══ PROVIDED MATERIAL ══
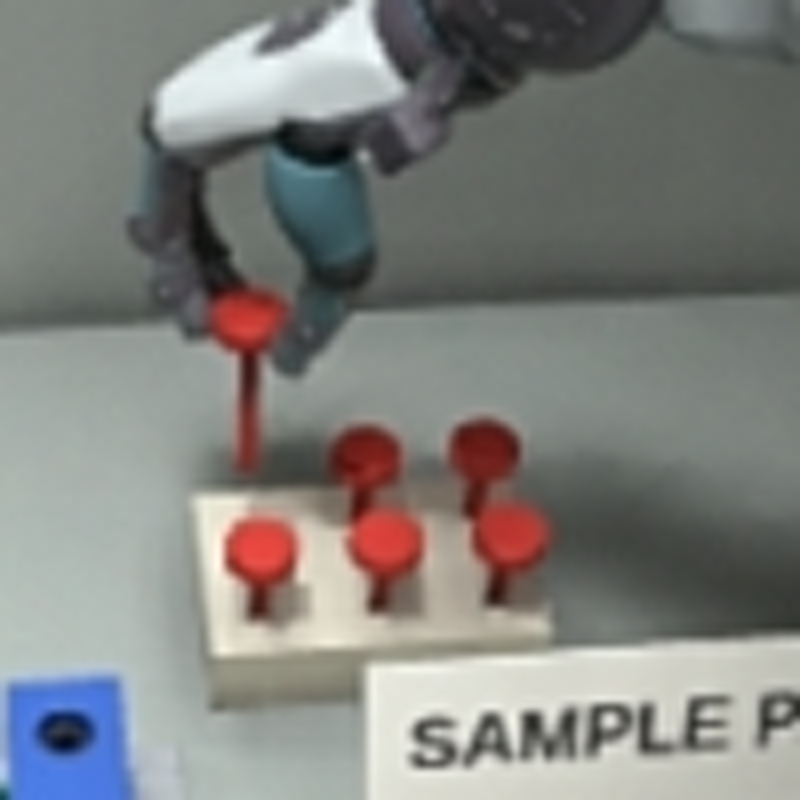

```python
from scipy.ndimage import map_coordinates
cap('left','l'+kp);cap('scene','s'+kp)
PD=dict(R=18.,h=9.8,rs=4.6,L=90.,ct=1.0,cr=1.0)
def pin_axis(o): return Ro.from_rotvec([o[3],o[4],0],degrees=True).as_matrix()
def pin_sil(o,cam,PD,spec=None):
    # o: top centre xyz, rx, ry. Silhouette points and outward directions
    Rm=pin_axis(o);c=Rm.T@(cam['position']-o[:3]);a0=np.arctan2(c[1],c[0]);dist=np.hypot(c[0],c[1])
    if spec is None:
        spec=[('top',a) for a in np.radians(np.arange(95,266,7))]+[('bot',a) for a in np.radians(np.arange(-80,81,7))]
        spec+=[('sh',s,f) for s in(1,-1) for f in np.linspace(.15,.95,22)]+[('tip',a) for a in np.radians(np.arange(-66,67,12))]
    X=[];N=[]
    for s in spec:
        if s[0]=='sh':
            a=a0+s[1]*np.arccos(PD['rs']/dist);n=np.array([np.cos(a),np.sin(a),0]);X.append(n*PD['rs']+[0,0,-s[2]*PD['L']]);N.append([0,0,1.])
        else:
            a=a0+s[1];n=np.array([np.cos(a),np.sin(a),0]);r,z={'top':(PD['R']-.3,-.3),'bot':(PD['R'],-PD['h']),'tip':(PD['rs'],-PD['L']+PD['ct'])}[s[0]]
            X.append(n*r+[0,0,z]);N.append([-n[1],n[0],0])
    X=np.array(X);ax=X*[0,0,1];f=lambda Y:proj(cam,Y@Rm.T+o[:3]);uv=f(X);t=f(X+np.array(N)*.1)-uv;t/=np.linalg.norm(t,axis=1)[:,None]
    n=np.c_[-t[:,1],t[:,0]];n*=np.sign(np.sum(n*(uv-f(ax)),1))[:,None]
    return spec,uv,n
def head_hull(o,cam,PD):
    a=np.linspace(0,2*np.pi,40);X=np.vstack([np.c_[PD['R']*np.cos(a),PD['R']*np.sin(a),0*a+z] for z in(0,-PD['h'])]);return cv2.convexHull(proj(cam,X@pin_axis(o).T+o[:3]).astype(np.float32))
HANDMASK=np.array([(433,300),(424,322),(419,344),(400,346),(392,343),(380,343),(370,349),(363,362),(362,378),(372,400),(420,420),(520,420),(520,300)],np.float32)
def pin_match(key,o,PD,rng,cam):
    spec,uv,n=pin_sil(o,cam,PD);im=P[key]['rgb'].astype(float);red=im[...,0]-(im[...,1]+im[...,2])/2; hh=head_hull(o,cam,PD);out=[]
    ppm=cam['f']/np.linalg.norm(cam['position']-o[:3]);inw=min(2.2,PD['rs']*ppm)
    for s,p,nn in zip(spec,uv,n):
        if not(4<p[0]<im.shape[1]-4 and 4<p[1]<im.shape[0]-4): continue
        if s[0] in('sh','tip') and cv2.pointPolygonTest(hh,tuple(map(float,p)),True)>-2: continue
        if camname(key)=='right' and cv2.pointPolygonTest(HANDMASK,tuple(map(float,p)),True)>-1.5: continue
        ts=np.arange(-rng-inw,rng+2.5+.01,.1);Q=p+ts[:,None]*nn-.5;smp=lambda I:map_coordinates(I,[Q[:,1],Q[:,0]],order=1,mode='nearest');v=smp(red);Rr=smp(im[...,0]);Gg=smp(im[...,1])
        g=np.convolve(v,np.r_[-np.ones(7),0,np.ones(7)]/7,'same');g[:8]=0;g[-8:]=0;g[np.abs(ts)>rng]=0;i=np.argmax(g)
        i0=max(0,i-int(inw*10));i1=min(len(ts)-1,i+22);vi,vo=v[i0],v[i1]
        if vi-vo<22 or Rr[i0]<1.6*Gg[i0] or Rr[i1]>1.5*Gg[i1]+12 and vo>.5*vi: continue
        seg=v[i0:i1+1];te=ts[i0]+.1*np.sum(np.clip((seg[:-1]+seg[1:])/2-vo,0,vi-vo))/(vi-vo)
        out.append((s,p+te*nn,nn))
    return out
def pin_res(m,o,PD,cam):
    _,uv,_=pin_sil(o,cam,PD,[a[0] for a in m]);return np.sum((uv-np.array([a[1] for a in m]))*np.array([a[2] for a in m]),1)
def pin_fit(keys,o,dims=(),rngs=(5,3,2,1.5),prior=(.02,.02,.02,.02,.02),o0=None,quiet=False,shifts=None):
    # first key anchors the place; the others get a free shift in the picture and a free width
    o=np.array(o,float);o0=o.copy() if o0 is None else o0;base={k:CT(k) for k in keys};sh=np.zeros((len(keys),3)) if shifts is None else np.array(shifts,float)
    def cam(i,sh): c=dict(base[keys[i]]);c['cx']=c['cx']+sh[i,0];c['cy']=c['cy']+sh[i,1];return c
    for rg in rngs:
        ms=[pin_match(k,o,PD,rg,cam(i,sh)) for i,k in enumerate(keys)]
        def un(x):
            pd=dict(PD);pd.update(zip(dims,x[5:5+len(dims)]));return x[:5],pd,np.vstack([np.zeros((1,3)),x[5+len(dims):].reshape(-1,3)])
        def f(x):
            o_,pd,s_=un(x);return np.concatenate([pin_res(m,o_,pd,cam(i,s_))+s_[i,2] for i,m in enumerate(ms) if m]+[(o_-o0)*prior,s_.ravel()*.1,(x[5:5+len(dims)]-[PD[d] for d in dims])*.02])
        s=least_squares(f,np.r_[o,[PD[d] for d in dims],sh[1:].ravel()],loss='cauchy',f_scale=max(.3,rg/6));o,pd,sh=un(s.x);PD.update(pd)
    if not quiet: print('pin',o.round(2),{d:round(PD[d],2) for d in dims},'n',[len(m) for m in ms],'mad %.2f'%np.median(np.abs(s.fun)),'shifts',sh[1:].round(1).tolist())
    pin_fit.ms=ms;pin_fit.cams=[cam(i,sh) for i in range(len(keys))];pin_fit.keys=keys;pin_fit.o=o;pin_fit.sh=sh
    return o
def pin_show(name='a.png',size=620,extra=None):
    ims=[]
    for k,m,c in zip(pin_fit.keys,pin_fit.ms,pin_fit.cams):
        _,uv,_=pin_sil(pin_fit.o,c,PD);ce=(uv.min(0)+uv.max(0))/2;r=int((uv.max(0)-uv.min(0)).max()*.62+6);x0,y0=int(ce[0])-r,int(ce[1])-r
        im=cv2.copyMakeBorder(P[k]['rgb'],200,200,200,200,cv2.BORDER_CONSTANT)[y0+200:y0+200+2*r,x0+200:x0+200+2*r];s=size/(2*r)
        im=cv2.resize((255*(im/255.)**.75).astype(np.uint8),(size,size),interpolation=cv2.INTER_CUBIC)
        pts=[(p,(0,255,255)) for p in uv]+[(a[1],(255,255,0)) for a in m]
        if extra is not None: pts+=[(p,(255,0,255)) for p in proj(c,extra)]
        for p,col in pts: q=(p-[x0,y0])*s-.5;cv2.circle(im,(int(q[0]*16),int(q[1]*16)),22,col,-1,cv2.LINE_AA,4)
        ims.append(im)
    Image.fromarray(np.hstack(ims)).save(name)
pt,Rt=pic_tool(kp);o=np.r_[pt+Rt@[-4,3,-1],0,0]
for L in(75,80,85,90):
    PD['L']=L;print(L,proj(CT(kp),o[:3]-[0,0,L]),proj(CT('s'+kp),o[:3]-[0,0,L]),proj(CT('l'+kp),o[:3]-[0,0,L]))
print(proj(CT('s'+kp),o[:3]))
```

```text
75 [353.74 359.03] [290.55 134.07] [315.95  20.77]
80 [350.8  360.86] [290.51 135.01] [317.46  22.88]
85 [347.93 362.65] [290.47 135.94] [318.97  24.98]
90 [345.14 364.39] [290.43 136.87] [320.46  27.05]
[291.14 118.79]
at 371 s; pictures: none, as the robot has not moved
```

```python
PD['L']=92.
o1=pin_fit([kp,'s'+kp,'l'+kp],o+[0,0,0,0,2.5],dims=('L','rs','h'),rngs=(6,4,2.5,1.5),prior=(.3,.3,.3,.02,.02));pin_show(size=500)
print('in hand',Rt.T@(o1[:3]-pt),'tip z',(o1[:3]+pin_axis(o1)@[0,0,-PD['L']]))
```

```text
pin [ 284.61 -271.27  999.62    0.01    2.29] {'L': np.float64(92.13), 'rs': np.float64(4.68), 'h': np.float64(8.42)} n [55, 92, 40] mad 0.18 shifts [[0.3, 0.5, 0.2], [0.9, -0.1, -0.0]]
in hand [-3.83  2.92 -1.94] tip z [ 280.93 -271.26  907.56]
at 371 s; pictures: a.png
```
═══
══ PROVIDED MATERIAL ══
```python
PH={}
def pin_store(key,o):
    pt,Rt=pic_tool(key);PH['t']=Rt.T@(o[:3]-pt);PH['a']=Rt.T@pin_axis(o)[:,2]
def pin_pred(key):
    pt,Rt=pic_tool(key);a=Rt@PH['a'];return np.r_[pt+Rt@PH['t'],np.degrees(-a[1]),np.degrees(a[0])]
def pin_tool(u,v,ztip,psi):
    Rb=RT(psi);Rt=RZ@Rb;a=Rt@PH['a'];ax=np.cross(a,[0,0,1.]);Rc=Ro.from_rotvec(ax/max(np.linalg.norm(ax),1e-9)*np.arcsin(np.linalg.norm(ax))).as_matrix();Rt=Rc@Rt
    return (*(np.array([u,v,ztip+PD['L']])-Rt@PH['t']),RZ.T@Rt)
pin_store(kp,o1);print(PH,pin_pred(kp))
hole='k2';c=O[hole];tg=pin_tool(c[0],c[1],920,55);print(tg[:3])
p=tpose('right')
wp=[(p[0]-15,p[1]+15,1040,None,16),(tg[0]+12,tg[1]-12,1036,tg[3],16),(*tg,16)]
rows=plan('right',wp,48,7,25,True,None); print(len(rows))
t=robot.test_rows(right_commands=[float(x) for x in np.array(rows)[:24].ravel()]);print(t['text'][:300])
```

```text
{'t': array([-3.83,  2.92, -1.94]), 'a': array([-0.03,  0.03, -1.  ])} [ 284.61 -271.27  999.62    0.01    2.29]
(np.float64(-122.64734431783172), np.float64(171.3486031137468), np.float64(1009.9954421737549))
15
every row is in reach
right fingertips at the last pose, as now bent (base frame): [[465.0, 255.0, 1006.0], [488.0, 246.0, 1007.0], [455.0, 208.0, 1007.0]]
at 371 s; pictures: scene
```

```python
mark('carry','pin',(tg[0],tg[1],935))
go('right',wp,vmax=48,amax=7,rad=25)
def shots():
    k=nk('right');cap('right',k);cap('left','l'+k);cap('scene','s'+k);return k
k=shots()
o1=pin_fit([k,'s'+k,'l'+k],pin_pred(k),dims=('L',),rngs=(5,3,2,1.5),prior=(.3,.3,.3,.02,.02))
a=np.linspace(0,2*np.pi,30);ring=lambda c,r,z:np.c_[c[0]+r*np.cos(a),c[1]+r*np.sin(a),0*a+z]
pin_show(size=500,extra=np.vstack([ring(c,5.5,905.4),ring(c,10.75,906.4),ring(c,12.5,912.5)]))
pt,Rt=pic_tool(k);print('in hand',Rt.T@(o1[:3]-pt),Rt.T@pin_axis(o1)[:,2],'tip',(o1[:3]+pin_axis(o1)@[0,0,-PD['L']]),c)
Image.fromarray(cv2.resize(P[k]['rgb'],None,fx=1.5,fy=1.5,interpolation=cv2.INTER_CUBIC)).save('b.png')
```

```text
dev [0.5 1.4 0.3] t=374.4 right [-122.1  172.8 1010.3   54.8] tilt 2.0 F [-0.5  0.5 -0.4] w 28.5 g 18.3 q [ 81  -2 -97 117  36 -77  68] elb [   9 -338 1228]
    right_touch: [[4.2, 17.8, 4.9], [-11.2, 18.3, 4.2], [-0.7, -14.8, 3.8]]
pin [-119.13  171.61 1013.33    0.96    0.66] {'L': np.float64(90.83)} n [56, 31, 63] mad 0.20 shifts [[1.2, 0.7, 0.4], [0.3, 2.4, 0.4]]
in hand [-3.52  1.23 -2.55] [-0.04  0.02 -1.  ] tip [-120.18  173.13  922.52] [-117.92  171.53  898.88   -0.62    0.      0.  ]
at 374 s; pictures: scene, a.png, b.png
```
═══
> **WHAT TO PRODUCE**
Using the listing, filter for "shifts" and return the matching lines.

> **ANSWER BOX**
def pin_fit(keys,o,dims=(),rngs=(5,3,2,1.5),prior=(.02,.02,.02,.02,.02),o0=None,quiet=False,shifts=None):
    o=np.array(o,float);o0=o.copy() if o0 is None else o0;base={k:CT(k) for k in keys};sh=np.zeros((len(keys),3)) if shifts is None else np.array(shifts,float)
    if not quiet: print('pin',o.round(2),{d:round(PD[d],2) for d in dims},'n',[len(m) for m in ms],'mad %.2f'%np.median(np.abs(s.fun)),'shifts',sh[1:].round(1).tolist())
pin [ 284.61 -271.27  999.62    0.01    2.29] {'L': np.float64(92.13), 'rs': np.float64(4.68), 'h': np.float64(8.42)} n [55, 92, 40] mad 0.18 shifts [[0.3, 0.5, 0.2], [0.9, -0.1, -0.0]]
pin [-119.13  171.61 1013.33    0.96    0.66] {'L': np.float64(90.83)} n [56, 31, 63] mad 0.20 shifts [[1.2, 0.7, 0.4], [0.3, 2.4, 0.4]]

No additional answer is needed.